AURANGABAD: Almost a week after a city professor was found brutally murdered in his bungalow, the police on Monday detained his 17-year-old son, claiming that he has confessed to having killed his father following a bad-tempered verbal exchange.
The boy also led the police to the recovery of the “murder weapons” — a 5kg dumbbell and a knife allegedly used in the crime and a towel used for cleaning the bloodstains — from a well near their house on Monday afternoon after a hectic search conducted with the help of the fire brigade.
“We produced the teenager before a child welfare committee which ordered his remand in a correctional facility,” deputy commissioner of police (zone II) Deepak Girhe said.
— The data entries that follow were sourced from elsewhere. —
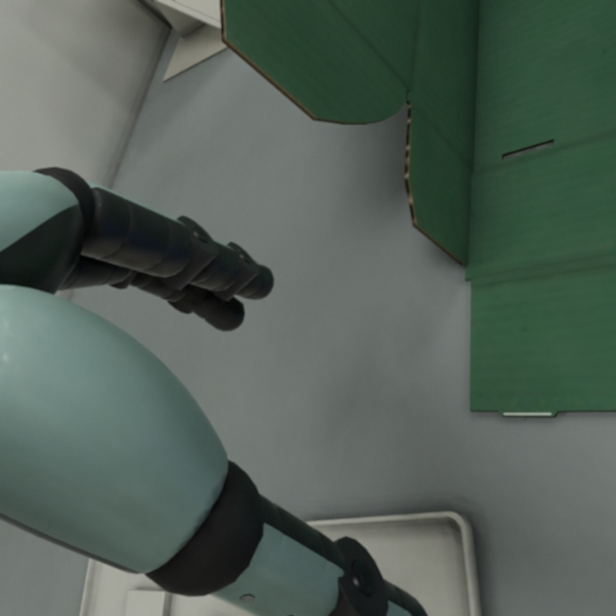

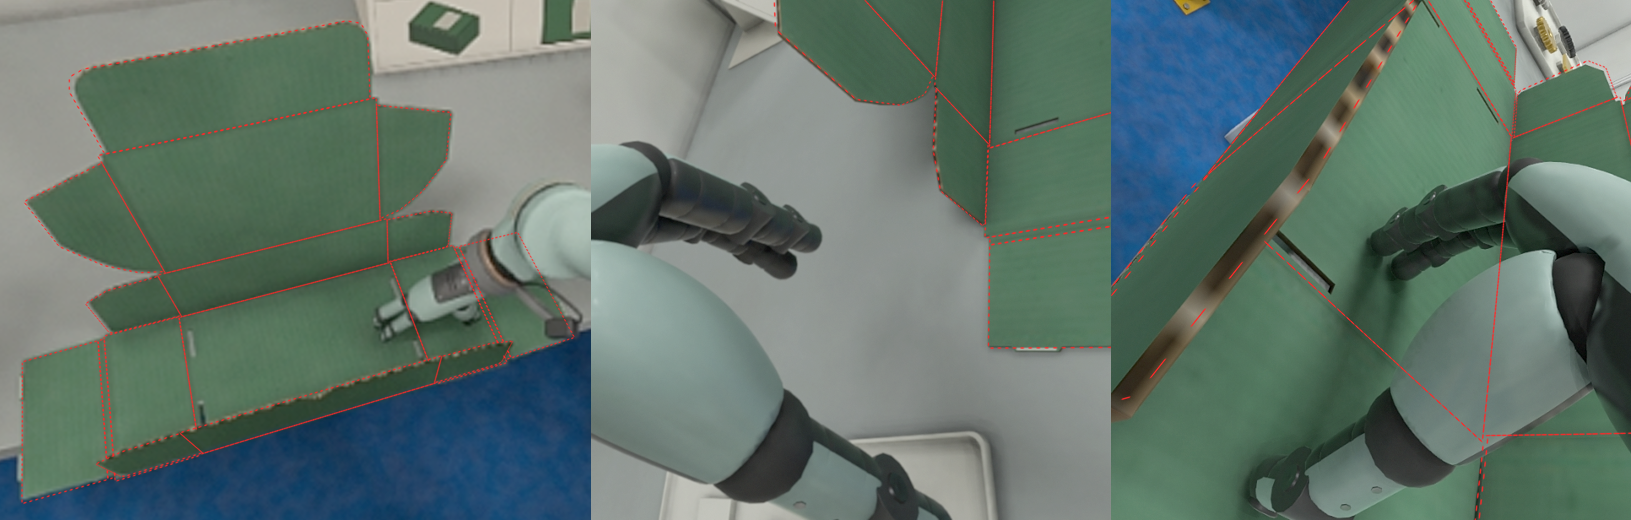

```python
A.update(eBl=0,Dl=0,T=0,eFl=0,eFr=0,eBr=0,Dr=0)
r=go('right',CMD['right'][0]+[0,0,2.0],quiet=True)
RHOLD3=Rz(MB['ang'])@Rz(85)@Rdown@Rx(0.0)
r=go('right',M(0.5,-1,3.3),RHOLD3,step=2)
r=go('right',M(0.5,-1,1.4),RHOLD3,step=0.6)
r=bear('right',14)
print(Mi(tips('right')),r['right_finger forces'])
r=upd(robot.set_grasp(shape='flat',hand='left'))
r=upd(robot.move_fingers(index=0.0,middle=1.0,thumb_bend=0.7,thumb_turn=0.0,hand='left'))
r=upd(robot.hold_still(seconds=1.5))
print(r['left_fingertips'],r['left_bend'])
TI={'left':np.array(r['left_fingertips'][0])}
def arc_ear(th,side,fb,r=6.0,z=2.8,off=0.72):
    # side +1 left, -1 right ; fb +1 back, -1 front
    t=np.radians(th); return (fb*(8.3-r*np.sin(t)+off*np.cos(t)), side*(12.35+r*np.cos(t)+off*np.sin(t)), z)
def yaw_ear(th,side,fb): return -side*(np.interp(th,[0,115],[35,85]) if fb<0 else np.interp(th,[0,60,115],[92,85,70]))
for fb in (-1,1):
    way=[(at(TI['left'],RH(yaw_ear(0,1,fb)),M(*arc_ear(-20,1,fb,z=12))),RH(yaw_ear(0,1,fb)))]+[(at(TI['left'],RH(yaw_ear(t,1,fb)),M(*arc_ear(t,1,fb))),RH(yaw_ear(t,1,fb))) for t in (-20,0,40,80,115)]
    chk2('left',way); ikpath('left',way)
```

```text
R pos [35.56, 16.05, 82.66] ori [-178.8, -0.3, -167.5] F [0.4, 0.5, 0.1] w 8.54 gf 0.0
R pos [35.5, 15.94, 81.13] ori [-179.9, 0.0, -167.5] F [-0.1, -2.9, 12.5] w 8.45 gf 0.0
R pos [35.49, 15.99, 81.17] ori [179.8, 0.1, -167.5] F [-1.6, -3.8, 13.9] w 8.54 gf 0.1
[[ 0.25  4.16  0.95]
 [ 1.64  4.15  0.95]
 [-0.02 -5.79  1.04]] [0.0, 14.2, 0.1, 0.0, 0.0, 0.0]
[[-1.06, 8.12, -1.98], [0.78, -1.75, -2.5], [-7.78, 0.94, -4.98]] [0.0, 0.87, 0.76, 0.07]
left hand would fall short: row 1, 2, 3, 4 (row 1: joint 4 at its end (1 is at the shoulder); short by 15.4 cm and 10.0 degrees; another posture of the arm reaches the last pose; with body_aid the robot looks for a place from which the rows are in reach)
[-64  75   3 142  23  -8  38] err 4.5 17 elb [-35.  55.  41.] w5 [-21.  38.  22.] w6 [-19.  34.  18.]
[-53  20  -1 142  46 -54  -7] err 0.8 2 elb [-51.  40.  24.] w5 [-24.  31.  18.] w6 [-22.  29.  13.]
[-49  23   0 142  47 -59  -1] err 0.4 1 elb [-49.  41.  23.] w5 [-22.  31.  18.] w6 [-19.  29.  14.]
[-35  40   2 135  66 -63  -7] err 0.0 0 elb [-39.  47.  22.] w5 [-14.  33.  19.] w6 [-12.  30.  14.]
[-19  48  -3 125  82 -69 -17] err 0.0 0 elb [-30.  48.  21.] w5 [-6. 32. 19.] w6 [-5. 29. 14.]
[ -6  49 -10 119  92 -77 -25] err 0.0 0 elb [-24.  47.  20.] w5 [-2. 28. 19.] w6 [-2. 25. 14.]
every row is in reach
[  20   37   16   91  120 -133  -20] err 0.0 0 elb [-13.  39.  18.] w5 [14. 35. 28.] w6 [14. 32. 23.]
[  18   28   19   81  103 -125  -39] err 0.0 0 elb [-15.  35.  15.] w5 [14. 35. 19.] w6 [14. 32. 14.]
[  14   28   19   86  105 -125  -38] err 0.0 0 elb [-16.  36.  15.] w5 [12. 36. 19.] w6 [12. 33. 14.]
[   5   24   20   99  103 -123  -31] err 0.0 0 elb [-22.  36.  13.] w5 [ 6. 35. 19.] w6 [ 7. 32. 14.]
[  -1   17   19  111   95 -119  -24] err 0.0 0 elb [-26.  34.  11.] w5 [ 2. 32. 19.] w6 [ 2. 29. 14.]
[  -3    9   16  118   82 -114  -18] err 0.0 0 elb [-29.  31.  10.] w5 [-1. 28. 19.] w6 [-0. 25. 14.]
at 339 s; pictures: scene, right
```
City police commissioner Nikhil Gupta said, “Despite all the limitations, technical hurdles and absence of eyewitnesses, our police teams have finally detected the case.”
The professor was found murdered on October 11 morning. His family members, including parents, wife, daughter and son, had claimed they had no idea how and when the murder had happened. The son had said he had seen someone running away from the house during the early hours.
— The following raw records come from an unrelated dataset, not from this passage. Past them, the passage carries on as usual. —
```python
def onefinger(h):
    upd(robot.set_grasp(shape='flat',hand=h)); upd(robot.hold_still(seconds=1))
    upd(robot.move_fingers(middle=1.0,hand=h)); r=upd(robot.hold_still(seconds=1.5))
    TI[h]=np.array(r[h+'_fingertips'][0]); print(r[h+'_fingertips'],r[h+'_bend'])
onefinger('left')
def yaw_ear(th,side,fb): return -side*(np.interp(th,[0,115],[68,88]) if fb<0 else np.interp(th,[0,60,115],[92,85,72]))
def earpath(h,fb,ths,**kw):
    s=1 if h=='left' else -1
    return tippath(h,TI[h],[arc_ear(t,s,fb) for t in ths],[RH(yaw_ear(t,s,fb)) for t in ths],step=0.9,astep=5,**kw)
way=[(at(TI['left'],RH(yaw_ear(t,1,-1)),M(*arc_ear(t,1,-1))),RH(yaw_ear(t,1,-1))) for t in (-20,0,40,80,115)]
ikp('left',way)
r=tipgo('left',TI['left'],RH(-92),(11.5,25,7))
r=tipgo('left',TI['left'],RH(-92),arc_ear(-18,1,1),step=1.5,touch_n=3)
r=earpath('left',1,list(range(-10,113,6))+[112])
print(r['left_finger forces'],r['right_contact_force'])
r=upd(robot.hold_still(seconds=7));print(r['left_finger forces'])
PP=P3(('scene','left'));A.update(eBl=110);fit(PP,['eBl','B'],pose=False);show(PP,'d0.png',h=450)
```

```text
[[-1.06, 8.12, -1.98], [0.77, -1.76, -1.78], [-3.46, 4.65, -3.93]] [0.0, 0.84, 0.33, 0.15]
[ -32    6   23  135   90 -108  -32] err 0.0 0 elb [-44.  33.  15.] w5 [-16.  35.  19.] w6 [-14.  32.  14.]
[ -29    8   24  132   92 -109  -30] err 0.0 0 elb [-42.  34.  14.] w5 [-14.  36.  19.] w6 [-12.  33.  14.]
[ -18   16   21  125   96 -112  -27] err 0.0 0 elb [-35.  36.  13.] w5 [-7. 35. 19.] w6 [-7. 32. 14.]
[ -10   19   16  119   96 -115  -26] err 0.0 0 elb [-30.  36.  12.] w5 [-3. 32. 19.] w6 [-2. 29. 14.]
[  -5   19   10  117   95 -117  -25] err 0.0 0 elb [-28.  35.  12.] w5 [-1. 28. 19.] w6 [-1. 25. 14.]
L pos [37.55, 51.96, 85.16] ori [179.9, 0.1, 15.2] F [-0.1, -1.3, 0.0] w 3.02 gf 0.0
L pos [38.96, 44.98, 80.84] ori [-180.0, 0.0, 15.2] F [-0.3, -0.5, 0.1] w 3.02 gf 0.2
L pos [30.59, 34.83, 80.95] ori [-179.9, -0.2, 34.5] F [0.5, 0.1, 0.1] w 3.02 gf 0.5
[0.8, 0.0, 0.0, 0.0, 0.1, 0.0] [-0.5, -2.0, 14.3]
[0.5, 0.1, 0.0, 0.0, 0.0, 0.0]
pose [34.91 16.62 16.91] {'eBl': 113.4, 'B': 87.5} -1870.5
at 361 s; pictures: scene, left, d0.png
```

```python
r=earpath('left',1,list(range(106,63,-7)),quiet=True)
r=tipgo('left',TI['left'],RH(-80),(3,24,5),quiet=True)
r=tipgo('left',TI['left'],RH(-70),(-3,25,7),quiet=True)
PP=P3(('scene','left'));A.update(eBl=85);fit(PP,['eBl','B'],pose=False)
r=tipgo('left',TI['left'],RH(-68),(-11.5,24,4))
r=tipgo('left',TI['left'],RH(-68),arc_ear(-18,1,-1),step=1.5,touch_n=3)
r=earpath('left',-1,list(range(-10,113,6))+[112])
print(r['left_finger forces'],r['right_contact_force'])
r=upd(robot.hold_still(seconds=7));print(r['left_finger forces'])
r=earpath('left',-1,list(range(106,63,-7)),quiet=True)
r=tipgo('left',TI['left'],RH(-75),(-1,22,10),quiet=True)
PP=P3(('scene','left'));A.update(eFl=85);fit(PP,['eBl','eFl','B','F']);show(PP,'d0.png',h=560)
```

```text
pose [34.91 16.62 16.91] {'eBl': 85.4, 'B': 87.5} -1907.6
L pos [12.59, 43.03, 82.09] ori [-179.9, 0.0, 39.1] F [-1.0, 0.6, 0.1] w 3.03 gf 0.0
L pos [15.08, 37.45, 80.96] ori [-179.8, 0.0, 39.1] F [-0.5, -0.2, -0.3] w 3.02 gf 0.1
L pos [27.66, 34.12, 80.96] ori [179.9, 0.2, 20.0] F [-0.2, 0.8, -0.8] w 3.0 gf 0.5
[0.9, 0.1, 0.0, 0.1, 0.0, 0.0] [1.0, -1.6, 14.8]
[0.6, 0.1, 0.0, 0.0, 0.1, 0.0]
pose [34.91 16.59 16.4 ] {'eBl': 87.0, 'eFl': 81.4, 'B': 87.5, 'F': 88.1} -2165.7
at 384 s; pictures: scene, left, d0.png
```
The police said the boy cracked under intense questioning and admitted to the crime.
A senior officer associated with the investigation said the boy has claimed that he was upset with his father’s insulting behaviour towards him over the years.
Minor son has confessed to killing professor dad: Police
The investigators were intrigued by the fact that no one was spotted going in or out of the house during the intervening night, that there was no sign of forced entry, there were no fingerprints of an outsider and nothing was stolen from the bungalow.
Preliminary investigation revealed that the boy, driven by a desire to eliminate his father, had been watching murder mystery movies and web series on OTT platforms for well over a year, police said.
The boy has also confessed that he watched videos on how to slit a throat and murder a person, his legal rights as a juvenile as well as protection under law, police added.